Changes in transcript levels upon exposure to NaCl. After growth on solid MS medium for 7 DAS, Col-0 plants were transferred to control medium (ctrl) or to medium containing 100 mM NaCl (NaCl). After different periods of the indicated treatment, RNA was isolated and the transcript levels of LTP4 and reference genes (EF1A, GAPC2, ACT2) quantified by RT-qPCR. The depicted relative expression was normalised to the level of ACT2 transcript in Col-0. The bars represent the mean relative expression of three technical replicates and error bars represent SD. The relative expression of LTP4 was compared between control and NaCl treated condition of the same timepoints using Wilcoxon´s signed-rank test indicated by brackets (**, p ≤ 0.01).

Figure 3

Differential gene expression analysis of elf7-3 and cdc73-2 relative to Col-0 upon NaCl treatment. (A–C) differential gene expression between treatment and control groups for each genotype separately.

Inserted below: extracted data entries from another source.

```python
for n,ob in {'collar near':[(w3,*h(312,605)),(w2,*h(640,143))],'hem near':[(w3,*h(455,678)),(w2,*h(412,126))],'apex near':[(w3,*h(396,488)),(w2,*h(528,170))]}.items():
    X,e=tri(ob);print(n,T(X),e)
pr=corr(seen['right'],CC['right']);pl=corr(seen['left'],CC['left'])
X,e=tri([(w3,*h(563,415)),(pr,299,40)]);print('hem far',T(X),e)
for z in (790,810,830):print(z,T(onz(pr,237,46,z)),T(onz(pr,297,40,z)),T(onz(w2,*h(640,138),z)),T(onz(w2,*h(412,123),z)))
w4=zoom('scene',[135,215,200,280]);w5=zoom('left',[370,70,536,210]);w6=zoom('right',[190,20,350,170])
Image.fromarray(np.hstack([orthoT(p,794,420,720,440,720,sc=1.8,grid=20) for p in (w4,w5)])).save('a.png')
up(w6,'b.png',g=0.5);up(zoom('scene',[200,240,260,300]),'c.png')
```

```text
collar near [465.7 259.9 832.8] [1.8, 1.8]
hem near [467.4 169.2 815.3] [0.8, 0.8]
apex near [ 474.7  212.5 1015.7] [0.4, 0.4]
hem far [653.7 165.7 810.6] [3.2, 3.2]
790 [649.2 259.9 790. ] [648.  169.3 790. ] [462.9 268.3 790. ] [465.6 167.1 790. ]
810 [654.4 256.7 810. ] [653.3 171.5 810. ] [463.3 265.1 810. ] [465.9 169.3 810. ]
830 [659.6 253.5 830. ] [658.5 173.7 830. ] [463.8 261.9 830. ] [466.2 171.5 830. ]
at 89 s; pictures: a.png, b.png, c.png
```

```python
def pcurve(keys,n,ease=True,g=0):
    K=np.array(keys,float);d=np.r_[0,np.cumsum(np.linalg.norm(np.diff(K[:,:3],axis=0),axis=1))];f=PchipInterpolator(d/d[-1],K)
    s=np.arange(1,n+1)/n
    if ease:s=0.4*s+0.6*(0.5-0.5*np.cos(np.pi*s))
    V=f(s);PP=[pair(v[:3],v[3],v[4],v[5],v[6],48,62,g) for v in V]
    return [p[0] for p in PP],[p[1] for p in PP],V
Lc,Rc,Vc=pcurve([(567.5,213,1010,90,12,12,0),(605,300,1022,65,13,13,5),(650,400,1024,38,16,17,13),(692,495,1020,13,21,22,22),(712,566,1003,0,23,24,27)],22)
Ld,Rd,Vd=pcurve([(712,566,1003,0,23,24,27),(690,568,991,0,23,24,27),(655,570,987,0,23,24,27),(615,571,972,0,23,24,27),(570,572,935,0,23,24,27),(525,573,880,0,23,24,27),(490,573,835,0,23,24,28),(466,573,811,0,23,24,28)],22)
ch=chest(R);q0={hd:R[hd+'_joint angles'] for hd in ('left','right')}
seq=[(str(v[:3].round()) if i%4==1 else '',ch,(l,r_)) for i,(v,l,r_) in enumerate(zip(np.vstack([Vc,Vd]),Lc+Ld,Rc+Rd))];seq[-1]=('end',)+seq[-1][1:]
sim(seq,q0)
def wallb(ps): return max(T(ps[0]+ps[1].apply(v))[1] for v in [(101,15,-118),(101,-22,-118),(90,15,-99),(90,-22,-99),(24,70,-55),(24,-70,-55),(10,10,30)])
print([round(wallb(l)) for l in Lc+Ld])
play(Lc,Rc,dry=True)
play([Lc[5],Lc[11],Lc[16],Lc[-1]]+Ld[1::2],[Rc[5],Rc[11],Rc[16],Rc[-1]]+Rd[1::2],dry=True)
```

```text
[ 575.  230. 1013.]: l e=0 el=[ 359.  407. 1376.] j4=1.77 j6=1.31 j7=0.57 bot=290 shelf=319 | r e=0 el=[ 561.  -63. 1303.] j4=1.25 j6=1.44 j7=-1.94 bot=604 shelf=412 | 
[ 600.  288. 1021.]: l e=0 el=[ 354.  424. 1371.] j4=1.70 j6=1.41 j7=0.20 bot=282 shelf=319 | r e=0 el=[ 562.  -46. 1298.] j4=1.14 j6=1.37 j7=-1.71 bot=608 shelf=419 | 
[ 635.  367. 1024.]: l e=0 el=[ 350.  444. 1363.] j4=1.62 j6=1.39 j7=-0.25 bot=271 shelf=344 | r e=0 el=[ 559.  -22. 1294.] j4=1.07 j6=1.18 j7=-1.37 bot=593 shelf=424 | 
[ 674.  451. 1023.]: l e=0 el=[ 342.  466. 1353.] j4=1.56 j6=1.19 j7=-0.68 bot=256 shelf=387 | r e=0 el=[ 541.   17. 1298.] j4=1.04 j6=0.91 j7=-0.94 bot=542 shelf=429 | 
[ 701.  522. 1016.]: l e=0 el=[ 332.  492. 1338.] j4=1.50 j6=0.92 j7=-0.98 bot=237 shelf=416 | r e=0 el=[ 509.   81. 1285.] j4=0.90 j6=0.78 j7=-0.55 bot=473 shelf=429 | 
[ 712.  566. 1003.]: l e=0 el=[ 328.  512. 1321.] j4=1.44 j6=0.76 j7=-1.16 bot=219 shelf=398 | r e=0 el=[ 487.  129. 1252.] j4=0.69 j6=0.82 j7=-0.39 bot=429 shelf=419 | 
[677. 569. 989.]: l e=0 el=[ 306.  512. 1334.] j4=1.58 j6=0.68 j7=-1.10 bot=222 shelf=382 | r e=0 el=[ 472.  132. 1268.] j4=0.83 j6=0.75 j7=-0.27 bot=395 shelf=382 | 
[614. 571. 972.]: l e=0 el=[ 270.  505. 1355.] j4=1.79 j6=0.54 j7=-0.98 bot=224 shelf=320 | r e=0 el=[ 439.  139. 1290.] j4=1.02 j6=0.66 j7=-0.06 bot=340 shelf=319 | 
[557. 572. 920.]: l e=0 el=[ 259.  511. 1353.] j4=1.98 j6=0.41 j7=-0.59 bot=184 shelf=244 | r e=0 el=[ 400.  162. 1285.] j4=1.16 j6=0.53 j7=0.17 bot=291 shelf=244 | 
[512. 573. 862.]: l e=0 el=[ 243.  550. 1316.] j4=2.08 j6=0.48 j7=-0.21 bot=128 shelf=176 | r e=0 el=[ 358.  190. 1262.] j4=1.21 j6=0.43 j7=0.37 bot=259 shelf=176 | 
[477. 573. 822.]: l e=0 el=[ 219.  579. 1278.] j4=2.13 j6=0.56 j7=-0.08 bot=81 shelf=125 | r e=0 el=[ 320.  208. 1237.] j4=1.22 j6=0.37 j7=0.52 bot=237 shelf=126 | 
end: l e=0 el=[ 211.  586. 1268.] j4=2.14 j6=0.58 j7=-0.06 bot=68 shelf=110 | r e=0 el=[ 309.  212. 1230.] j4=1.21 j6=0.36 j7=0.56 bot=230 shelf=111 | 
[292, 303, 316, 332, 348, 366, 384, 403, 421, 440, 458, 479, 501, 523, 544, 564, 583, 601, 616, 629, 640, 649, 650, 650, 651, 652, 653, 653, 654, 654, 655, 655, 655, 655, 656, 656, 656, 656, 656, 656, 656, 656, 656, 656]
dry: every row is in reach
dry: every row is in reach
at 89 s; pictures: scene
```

Highlighted in red are genes that are significantly upregulated after salt stress (log-fold change, LFC≥ 1 and padjusted ≤ 0.05), while in blue are genes that are significantly downregulated upon NaCl exposure (LFC≤ −1 and padjusted ≤ 0.05). NS = not significant. Numbers in the legends represent the gene counts in that group. (D, E) Venn diagrams summarising the number of differentially expressed genes in the different genotypes (as in A–C) upon NaCl treatment with total number of differentially expressed genes (D), upregulated (E) or downregulated (F) genes. ns, not significant.

Figure 4

Heatmap and hierarchical clustering of the 500 most variable genes identified by transcript profiling of elf7-3 and cdc73-2 relative to Col-0 upon NaCl treatment. These genes were selected from the scaled counts of the count table using the subread package “featureCounts” and the count table includes the counts for all replicates, conditions and genotypes. Relative transcript abundance is shown as heatmap using the indicated scale (LFC of scaled counts). Genotypes and condition (ctrl: control; NaCl: 3h 100 mM NaCl) are colour-coded on top.

Figure 5

Changes in transcript levels in the different genotypes at individual loci dependent on the presence of NaCl. Coverage of merged RNA-seq samples was normalised to the effective Arabidopsis genome size and visualised using the Integrative Genomics Viewer. (A) coverage of WSD1 (At5g37300), a gene induced by elevated salt concentrations. (B) coverage of DRN1 (At2g45180), a gene repressed by elevated salt concentrations. (C) coverage of ICL (At3g21720), a gene, whose expression enhances salt tolerance.

Figure 6

Transcript length and number of exons of genes uniquely differentially expressed in Col-0 or cdc73-2. (A) average transcript length of genes differentially expressed either in Col-0 or cdc73-2. (B) number of exons of genes differentially expressed either in Col-0 or cdc73-2. Data was evaluated using Wilcoxon signed-rank test (**, p ≤ 0.01; ****, p ≤ 0.0001; ns, not significant).

Figure 7

RNAPII coverage over genes up- and downregulated in elf7-3. Metagene plots of ChIP-seq analysis of Col-0 and elf7-3 using an antibody directed against RNAPII-S2P over DEGs elf7-3/Col-0 under standard condtions (A) or upon exposure to NaCl (B). Mean signals of the three biological replicates were averaged (line) and the shaded area represents the SEM for the three replicates at each position. The tracks were scaled over transcribed regions from transcriptional start site (TSS) to transcriptional end site (TES).